House Speaker Rusty Bowers, who slow-walked Mesnard’s original bill in the House, said during an event Tuesday morning that he opposes the initiative. The underlying bill and its requirement that counties add affidavits to envelopes would add hundreds of hours to ballot counting in Maricopa County alone, and Bowers said that cost isn’t worth the proposed benefits.

“I’ll tell them ahead of time – I will not be in support of that,” he said.

The nonpartisan voter advocacy organization League of Women Voters, which opposed Mesnard’s original bill, will oppose the initiative, as well, advocacy chair Pinny Sheoran said. The League and its members, many of whom are poll workers, support the concept of having IDs to ensure people voting are eligible to vote, but they don’t support voter ID laws that create barriers to voting, she said.

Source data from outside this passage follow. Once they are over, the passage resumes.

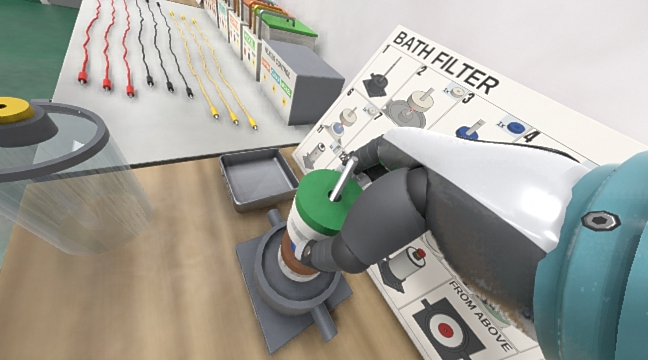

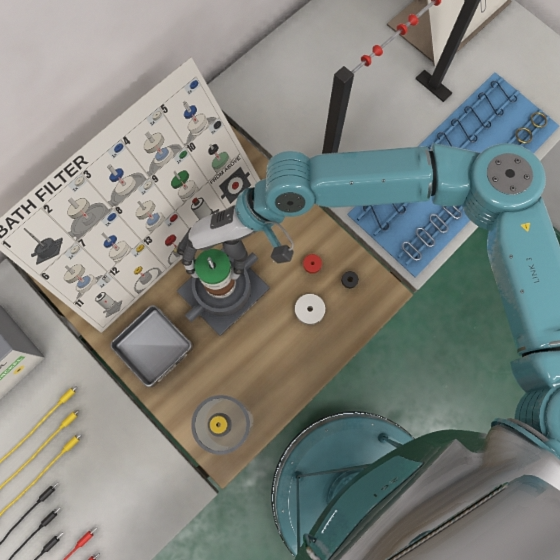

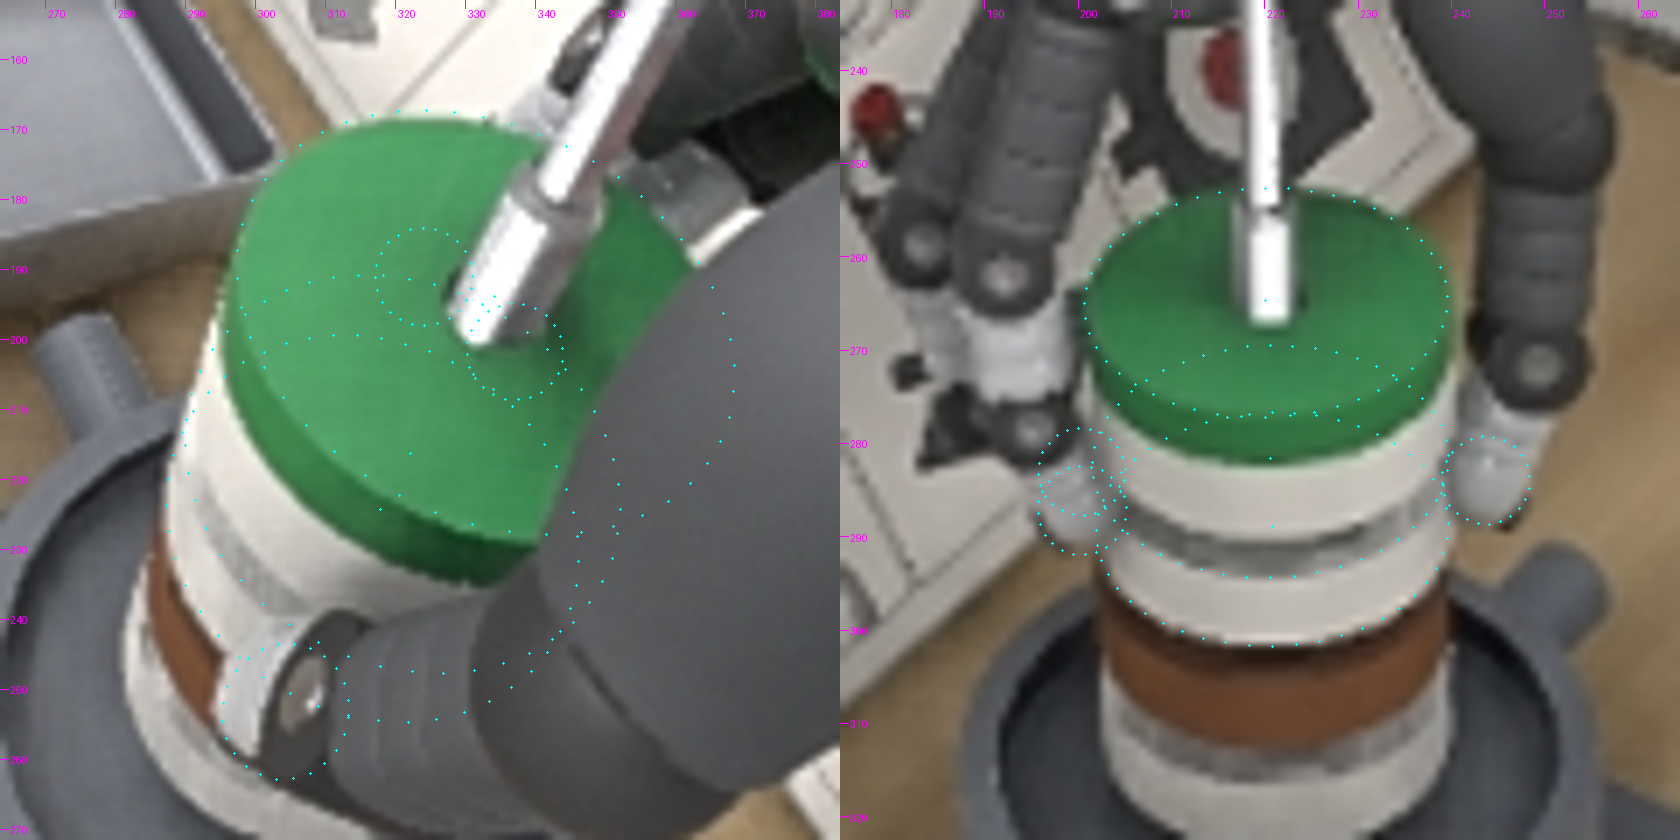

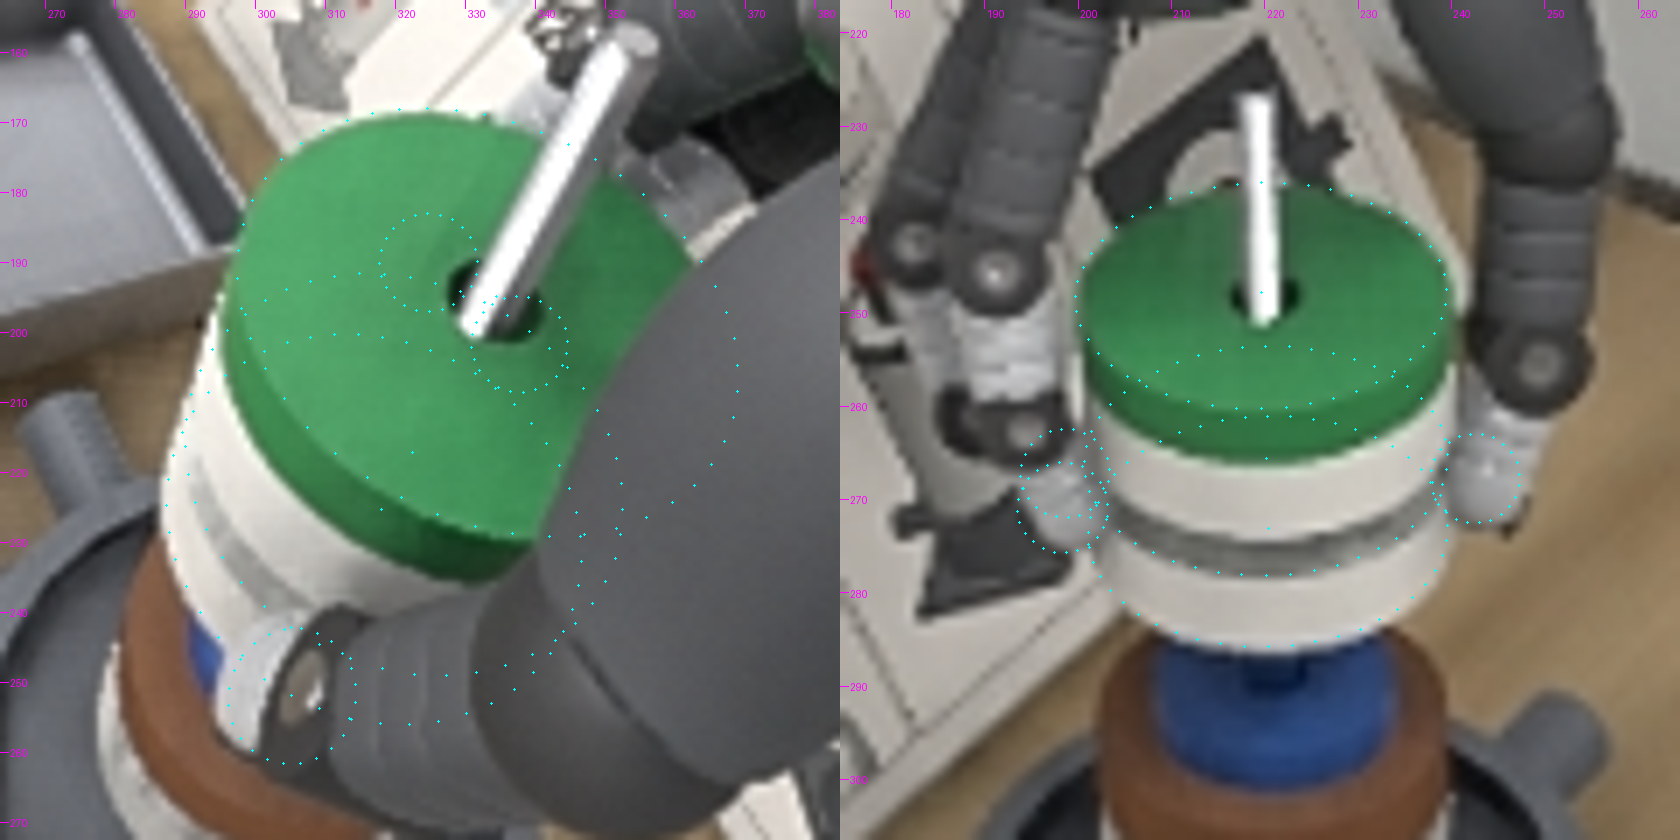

“We’re asking people to go through a burdensome secondary ID process,” she said. “Where is the guarantee that once this very private information is in the hands of anyone who is opening the ballot, it won’t get misused?”

The proposed law that doesn’t go far enough for conservative activists who have made “election integrity” their key issue.

A crowd of “Stop the Steal” advocates, led by Daniel McCarthy, who lost the U.S. Senate primary last year, shouted over Mesnard as he tried to explain the initiative and answer questions. To McCarthy, the initiative is just an attempt to raise money instead of focusing on what he views as the most important ways to combat alleged election fraud: getting rid of ballot-tabulating machines and eliminating early voting.

“They’re not supporters,” Mesnard said. “They’re individuals who have an agenda and want lots of attention and took advantage of this environment. It’s difficult to police that. If people aren’t going to be civil or courteous with their fellow man, there’s only so much we can do.”

Supporters of the initiative have until July 7, 2022, to collect at least 237,645 valid signatures to get the proposal on the 2022 ballot.